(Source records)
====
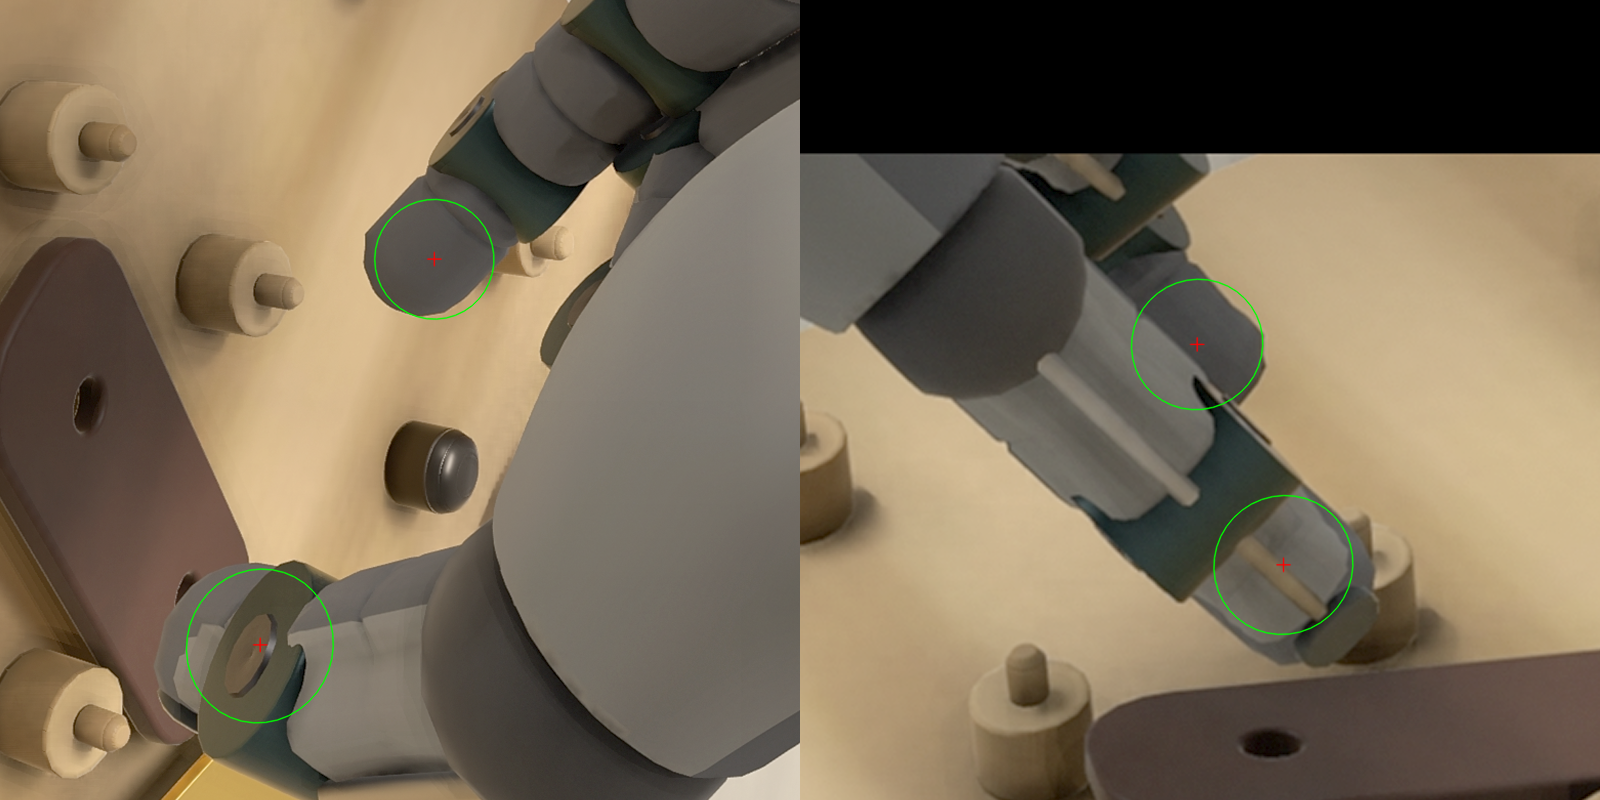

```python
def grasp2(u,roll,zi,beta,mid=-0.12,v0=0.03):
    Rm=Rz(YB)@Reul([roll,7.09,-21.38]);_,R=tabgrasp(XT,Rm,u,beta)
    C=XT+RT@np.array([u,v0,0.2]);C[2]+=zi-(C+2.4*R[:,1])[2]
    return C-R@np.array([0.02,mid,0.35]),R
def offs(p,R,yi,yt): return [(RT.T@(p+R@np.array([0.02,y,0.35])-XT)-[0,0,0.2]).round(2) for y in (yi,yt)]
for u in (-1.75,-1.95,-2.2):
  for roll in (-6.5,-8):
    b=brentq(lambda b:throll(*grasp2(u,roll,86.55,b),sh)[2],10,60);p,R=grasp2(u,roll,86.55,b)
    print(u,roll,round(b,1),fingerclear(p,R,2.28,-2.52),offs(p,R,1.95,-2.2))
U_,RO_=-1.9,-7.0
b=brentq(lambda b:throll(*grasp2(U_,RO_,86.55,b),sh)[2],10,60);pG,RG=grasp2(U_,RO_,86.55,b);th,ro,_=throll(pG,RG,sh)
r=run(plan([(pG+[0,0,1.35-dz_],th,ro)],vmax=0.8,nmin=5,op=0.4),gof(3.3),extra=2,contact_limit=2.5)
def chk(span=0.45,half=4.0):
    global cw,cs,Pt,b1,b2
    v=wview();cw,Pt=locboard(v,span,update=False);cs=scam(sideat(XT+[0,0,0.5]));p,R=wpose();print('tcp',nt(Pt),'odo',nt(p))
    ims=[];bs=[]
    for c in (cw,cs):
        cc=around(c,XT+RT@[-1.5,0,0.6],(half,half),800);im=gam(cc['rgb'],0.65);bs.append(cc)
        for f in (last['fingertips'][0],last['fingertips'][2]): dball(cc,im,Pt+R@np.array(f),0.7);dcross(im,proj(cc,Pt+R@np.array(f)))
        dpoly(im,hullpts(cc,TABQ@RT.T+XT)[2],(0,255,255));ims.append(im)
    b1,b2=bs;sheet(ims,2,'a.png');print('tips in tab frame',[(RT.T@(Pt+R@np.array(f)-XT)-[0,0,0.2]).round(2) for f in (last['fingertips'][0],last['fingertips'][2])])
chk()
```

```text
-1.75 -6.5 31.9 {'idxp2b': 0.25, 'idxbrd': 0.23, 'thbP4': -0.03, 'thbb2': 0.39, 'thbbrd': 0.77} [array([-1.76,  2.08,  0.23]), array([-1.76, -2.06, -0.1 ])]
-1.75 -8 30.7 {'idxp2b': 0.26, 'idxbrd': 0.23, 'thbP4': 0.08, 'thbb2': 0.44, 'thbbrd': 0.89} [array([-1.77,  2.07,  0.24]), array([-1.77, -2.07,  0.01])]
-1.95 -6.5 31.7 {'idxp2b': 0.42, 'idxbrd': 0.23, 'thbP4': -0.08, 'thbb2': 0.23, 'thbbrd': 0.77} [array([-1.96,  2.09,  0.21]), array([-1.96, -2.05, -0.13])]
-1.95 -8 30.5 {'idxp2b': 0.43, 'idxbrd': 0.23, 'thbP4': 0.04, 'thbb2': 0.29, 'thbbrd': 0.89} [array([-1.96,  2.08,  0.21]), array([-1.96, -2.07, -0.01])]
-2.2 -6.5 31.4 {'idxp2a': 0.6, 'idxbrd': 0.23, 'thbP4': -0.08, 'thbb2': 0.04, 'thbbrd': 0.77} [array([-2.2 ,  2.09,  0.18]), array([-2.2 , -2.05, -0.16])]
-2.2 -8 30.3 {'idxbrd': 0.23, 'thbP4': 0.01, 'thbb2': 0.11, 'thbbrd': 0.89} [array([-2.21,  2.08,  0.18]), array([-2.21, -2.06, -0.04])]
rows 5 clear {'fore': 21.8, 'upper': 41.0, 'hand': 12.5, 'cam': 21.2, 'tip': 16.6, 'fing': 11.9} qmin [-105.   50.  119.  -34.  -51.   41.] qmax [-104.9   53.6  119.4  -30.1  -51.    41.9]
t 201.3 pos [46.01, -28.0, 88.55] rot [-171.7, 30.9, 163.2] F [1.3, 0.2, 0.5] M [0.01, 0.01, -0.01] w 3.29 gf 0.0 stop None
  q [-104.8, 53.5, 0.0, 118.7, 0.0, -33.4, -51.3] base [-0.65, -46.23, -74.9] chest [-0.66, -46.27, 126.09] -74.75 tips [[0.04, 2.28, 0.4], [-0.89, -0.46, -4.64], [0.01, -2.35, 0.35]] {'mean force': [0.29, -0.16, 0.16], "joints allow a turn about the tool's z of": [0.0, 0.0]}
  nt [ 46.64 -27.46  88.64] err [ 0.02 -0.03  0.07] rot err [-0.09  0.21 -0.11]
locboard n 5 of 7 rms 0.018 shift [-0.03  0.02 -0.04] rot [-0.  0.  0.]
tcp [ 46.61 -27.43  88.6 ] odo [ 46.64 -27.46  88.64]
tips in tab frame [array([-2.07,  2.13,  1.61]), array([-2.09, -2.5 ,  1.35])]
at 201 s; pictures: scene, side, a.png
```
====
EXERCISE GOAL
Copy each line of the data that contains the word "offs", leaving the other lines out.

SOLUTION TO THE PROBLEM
def offs(p,R,yi,yt): return [(RT.T@(p+R@np.array([0.02,y,0.35])-XT)-[0,0,0.2]).round(2) for y in (yi,yt)]
    print(u,roll,round(b,1),fingerclear(p,R,2.28,-2.52),offs(p,R,1.95,-2.2))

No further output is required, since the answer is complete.